Q: Who needs to file a return for the 2025 tax year?

A: For the 2025 tax year (returns filed in 2026), most U.S. citizens and resident aliens must file a federal income tax return if their gross income meets or exceeds certain thresholds. These are based on your filing status, age at the end of 2025, and whether you’re claimed as a dependent on someone else’s return. The Key Filing Thresholds are based on your gross income which includes wages, tips, interest, dividends, business income, etc. (excluding certain nontaxable items).

If under age 65 at the end of 2025:

Filing Status Gross Income Threshold (At Least This Amount)
Single: $15,750
Head of Household: $23,625
Married Filing Jointly: $31,500 (both spouses under 65)
Married Filing Jointly: $33,100 (one spouse under 65)
Married Filing Separately: $15,750
Qualifying Surviving Spouse: $31,500

If age 65 or older at the end of 2025:

Filing Status Gross Income Threshold (At Least This Amount)
Single: $17,550
Head of Household: $25,625
Married Filing Jointly: $33,100 (one spouse 65+)
Married Filing Jointly: $34,700 (both spouses 65+)

*Additional for blindness: If blind (or spouse blind), add another ~$2,000 (single/HoH) or ~$1,600 per qualifying person (joint) to the standard deduction, which raises the filing threshold accordingly.
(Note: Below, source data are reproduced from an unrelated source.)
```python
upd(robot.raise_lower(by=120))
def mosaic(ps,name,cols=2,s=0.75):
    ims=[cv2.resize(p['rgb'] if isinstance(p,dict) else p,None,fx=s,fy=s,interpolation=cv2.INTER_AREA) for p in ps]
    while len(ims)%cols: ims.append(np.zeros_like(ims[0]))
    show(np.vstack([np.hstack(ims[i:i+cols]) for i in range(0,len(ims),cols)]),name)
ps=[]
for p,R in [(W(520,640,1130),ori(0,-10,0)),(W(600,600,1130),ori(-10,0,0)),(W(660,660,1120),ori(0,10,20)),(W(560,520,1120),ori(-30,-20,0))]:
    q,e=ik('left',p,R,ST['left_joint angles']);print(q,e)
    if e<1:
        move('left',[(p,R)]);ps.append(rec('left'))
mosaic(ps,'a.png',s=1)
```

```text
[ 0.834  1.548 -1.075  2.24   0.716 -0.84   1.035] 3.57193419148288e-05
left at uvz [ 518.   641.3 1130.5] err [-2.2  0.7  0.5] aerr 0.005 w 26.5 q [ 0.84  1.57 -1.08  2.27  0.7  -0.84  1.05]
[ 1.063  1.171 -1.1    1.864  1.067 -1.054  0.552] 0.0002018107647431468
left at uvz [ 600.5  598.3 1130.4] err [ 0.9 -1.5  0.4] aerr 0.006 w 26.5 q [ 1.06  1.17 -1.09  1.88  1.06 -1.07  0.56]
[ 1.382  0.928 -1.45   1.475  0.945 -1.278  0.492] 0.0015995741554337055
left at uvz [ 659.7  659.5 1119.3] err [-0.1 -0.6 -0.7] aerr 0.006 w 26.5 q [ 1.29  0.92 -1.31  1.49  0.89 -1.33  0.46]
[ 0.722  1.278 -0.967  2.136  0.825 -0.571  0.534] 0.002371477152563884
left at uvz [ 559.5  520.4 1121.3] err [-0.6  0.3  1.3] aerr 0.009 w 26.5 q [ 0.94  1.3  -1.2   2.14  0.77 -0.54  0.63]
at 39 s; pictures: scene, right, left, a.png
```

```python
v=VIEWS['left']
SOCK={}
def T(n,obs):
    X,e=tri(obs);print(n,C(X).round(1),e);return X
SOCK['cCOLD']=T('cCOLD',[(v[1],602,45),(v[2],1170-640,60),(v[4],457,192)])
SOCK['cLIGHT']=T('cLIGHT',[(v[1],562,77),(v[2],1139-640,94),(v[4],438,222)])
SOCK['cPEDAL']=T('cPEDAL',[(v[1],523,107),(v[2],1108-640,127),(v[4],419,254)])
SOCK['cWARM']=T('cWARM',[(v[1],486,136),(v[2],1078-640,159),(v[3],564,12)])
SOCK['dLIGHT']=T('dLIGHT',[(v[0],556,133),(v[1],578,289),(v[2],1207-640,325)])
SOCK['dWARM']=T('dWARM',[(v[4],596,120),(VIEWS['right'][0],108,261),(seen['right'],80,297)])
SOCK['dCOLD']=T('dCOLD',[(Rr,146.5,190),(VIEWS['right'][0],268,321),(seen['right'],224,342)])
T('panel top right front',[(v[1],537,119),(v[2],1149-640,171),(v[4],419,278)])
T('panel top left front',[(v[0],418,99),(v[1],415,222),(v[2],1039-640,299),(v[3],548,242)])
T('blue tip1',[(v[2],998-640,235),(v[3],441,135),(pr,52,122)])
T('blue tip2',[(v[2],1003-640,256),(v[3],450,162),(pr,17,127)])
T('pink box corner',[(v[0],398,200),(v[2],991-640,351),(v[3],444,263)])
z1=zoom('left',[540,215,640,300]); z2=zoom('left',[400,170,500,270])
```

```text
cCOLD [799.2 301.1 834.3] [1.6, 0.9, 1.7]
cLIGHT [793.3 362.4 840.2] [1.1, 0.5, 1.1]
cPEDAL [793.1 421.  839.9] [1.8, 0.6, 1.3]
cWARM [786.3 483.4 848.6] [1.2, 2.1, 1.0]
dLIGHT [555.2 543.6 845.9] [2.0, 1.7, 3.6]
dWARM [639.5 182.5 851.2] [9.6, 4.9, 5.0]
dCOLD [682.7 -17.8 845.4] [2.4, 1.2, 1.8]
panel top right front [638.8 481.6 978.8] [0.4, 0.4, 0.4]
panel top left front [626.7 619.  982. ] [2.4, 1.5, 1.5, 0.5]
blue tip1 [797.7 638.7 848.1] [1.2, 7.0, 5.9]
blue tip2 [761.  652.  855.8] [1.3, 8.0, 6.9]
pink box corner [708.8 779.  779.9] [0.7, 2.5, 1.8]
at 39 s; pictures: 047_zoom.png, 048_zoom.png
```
*Dependents: If someone can claim you as a dependent, the thresholds are much lower (often $1,350+ of unearned income, or earned income over ~$15,750, or gross income over the standard deduction amount minus $450—check IRS Pub 501 for exacts).

You Must Also File If Any of These Apply:

(Even If Income Is Below Thresholds)

  • You owe special taxes (e.g., self-employment tax of $400+, household employment taxes, alternative minimum tax, or additional Medicare tax).
  • You had wages from which federal income tax was withheld (to get a refund).
  • You’re claiming refundable credits like the Earned Income Tax Credit (EITC), Additional Child Tax Credit, or recovery rebates.
  • You received advance payments of premium tax credit or need to repay excess.
  • You had net earnings from self-employment of $400 or more.
  • You’re claiming certain other situations (e.g., church employee income over $108.28, or certain scholarship/fellowship income).

Even If Not Required, You Should File If...

  • Federal tax was withheld from your pay (to claim a refund—many get money back).
  • You’re eligible for refundable credits (e.g., EITC, Child Tax Credit).
  • You want to start the clock on the statute of limitations or carry over losses.